Dear unconventional conventionists,
Ieri sera, mentre mi annoiavo a un forum – roba di bancari locali e non glocali, predatori di buffet, pavidi di cuore e impuri di pensieri – ho trovato sollievo in questa elucubrazione che sommessamente Vi sottopongo: se un partito si quotasse in borsa, il valore del titolo fluttuerebbe o no?
Nella peggiore delle ipotesi tutte le quote finirebbero ai soliti, nella migliore ci sarebbero tantissimi micro-azionisti, cioè persone, tutte intente al radicamento del partito sui territori.
Un partito centrista potrebbe non fluttuare e, al tempo stesso, avrebbe la possibilità di finanziare dei partiti satelliti estremisti che lo critichino per valorizzarne il titolo (Socialismo Italico può fare al caso nostro). Chissà da dove ho preso esempio! Inoltre, un partito centrista, presente in ogni nazione perché necessariamente europeista, avrebbe una distribuzione del rischio (elettorale) tale da rendere il titolo stabile.

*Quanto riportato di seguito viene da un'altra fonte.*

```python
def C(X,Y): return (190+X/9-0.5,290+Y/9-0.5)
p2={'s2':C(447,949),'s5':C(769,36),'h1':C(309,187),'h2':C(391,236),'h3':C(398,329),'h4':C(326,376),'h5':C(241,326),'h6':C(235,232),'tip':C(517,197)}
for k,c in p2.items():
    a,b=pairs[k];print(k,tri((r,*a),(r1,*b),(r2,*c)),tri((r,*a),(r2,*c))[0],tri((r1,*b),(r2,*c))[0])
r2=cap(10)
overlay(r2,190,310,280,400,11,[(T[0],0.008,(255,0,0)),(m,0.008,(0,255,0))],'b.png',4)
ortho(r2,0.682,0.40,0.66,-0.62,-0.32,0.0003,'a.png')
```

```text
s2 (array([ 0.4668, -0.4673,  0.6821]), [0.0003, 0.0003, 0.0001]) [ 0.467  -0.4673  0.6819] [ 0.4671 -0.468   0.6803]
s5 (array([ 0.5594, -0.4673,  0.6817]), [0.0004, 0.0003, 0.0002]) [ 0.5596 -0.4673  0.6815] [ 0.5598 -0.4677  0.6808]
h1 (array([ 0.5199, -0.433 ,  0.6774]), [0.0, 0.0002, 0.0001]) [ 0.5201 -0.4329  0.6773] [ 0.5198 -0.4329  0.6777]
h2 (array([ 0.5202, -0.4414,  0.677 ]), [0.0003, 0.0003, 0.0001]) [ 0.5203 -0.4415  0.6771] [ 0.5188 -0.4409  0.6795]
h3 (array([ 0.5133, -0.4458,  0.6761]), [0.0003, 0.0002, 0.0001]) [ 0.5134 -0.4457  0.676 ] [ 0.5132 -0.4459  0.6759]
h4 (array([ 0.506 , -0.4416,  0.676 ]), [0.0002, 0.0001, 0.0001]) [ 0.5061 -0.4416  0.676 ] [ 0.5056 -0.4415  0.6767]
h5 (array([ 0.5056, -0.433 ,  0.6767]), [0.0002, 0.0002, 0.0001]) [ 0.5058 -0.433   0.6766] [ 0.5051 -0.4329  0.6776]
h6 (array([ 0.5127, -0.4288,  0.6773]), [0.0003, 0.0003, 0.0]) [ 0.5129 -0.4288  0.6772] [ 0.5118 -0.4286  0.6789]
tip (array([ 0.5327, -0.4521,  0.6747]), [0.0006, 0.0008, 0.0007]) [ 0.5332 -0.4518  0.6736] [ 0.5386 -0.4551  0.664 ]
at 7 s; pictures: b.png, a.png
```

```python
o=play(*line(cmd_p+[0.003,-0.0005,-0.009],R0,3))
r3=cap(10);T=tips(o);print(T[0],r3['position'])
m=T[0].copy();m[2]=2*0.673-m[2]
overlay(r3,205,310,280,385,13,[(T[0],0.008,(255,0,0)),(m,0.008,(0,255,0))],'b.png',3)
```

Più nel dettaglio, l’appartenenza a detto partito consiste nel possesso delle azioni; quindi, la creazione di un partito quotato in borsa è azione fondatrice possibile solo per chi ha il capitale iniziale e la struttura per le pratiche di ingresso in borsa e per la vendita di due cose: le azioni e il potere politico.
Queste due potenzialità riducono i tempi di maturazione del consenso e permettono una diretta influenza finanziaria nell’attività politica, indipendentemente dalle leggi di finanziamento dei partiti. Questo apre a nuove riflessioni.
L’effetto di una tale mossa sui partiti classici sarebbe la disponibilità ad essere letteralmente comprati da chi ha un capitale e ha bisogno di un brand già esistente, ancorché ammalorato.
La quotazione in borsa rende meno volubile la leadership del partito poiché il calo del valore azionario incide nelle tasche dei vertici.
Il partito quotato in borsa riceverebbe un feedback di mercato che equilibra, pondera, mitiga, le speculazioni su quel partito, svincolando il giudizio dal solo momento elettorale.
Si affronterà anche il problema della penuria di manovalanza elettorale sul territorio, poiché basterebbe che il partito desse in dote al candidato un po’ di azioni, poi altre azioni in premio se eletto: ne conseguirebbe la necessità di emettere nuove azioni, sostenibili solo con aumento di capitale, possibile grazie alle azioni di riferimento o grazie ai contributi degli eletti e dei simpatizzanti che si avvicinano al partito, ovvero alle attività di preparazione alla politica.
Infine, ma non ultima, la scalata ad un partito avverrebbe con il solo strumento del denaro, miglior antagonista del populismo.
Spero di suscitare interessanti riflessioni.